Décisions | Chambre pénale de recours
ACPR/453/2025 du 12.06.2025 sur OPMP/2791/2025 ( MP ) , REJETE
république et | canton de Genève | |
POUVOIR JUDICIAIRE P/11905/2025 (anciennement P/9004/2025) ACPR/453/2025 COUR DE JUSTICE Chambre pénale de recours Arrêt du jeudi 12 juin 2025 |
Entre
A______, représenté par Me B______, avocate,
recourant,
contre l'ordonnance d'établissement d'un profil d'ADN rendue le 16 avril 2025 par le Ministère public,
et
LE MINISTÈRE PUBLIC de la République et canton de Genève, route de Chancy 6B, 1213 Petit-Lancy - case postale 3565, 1211 Genève 3,
intimé.
EN FAIT :
A. Par acte déposé le 24 avril 2025, A______ recourt contre l'ordonnance du 16 avril 2025, notifiée en main propre le même jour, par laquelle le Ministère public a ordonné que soit établi son profil d'ADN.

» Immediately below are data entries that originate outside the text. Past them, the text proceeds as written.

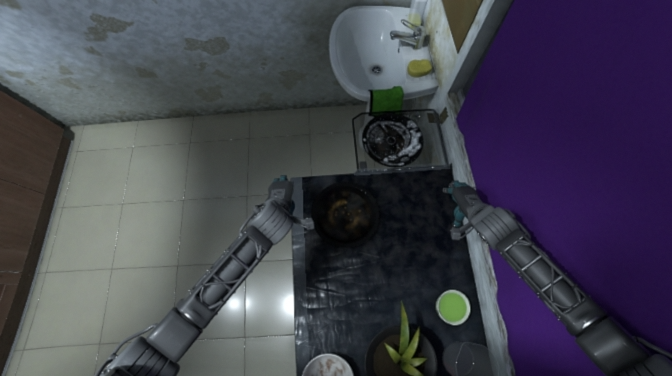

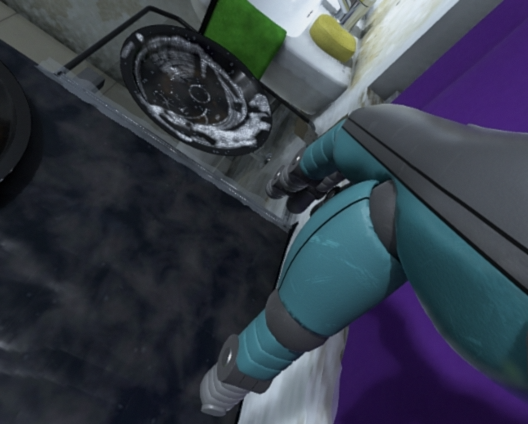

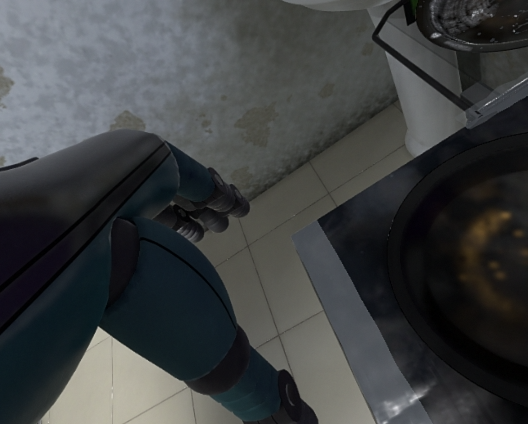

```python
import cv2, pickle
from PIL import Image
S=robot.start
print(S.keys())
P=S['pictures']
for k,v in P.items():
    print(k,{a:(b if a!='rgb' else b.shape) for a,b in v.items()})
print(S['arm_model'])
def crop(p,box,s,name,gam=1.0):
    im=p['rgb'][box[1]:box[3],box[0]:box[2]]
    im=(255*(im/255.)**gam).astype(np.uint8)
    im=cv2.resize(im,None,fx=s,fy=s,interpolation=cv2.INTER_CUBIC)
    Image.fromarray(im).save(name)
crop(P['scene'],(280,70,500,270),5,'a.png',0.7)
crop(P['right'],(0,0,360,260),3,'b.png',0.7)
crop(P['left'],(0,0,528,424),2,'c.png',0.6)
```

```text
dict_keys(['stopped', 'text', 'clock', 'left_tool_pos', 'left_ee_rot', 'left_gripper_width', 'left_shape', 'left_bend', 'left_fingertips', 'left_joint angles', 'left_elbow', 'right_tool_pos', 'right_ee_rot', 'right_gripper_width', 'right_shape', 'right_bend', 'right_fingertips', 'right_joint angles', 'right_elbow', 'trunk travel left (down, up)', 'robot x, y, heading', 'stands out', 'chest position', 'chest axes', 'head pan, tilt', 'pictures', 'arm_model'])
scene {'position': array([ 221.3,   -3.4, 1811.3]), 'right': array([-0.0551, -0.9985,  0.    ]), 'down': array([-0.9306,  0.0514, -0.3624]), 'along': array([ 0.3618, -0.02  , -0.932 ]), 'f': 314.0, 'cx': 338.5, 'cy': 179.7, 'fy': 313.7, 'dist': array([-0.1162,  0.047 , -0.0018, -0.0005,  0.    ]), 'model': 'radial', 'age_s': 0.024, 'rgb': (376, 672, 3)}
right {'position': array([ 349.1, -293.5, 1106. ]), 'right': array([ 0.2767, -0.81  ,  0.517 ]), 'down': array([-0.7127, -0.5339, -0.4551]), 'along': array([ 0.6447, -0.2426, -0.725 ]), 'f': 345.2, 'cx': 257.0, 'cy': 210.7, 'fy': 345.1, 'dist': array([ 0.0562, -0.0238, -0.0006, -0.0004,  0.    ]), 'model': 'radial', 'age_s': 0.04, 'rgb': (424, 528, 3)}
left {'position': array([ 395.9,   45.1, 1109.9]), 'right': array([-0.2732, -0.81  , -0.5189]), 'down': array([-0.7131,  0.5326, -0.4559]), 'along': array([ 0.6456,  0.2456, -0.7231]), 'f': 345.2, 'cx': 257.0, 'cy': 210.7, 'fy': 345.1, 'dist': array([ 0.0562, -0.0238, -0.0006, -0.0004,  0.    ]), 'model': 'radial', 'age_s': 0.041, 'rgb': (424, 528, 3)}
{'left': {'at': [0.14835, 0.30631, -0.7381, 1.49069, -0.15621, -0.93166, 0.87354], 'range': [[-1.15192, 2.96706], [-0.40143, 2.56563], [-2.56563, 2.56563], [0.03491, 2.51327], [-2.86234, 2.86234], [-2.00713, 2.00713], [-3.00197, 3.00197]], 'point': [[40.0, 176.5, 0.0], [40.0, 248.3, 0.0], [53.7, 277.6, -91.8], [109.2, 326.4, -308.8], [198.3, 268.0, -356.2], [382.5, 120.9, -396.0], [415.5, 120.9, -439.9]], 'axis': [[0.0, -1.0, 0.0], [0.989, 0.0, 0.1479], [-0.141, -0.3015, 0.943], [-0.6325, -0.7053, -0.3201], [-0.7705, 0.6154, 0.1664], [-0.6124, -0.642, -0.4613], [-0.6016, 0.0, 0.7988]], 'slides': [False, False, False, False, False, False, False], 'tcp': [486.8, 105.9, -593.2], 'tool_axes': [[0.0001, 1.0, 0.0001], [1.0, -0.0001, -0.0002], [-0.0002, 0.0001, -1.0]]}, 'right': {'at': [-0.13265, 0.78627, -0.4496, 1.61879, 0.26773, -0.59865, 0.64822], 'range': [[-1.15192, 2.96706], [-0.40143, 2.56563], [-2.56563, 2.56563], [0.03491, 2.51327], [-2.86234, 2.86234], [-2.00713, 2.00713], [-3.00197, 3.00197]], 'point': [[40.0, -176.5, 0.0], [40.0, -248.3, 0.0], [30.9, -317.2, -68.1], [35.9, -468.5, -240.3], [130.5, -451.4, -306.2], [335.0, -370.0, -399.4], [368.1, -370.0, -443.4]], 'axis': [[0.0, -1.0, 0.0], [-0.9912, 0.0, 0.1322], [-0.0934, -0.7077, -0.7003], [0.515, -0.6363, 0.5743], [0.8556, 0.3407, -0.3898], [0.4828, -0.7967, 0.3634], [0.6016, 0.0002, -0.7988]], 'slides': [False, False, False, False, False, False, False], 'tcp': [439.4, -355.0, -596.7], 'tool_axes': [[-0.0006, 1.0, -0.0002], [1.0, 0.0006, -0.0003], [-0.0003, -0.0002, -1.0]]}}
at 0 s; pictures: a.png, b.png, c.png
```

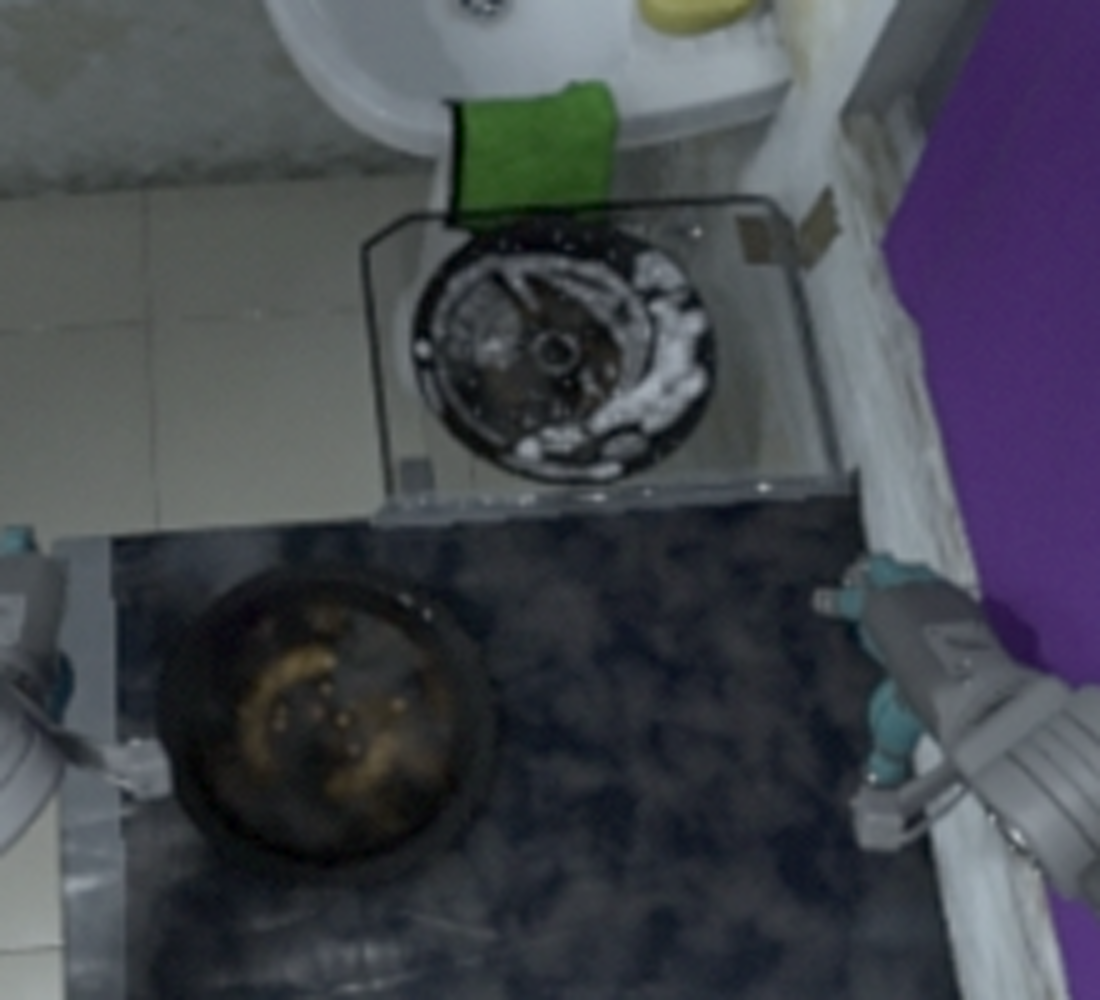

Le recourant conclut, sous suite de frais et dépens, à l'annulation de cette ordonnance, subsidiairement, au renvoi de la cause au Ministère public.
B. Les faits pertinents suivants ressortent du dossier :
a. A______, ressortissant guinéen né le ______ 1997, est dépourvu de domicile fixe, de document d'identité et de moyens de subsistance légaux en Suisse.
P/5969/2025
b.a. Le 11 mars 2025, il a été interpellé dans le quartier des Pâquis, à Genève, après que la police l'avait vu échanger avec un toxicomane de la drogue contre une somme d'argent. Il était en possession de six boulettes de cocaïne.
Entendu par la police le même jour, il a notamment reconnu avoir vendu trois boulettes de cocaïne, sur les neuf qu'il détenait à la base, et consommer tous les jours environ trois joints de marijuana.
Ces faits ont donné lieu à l'ouverture de la procédure P/5969/2025.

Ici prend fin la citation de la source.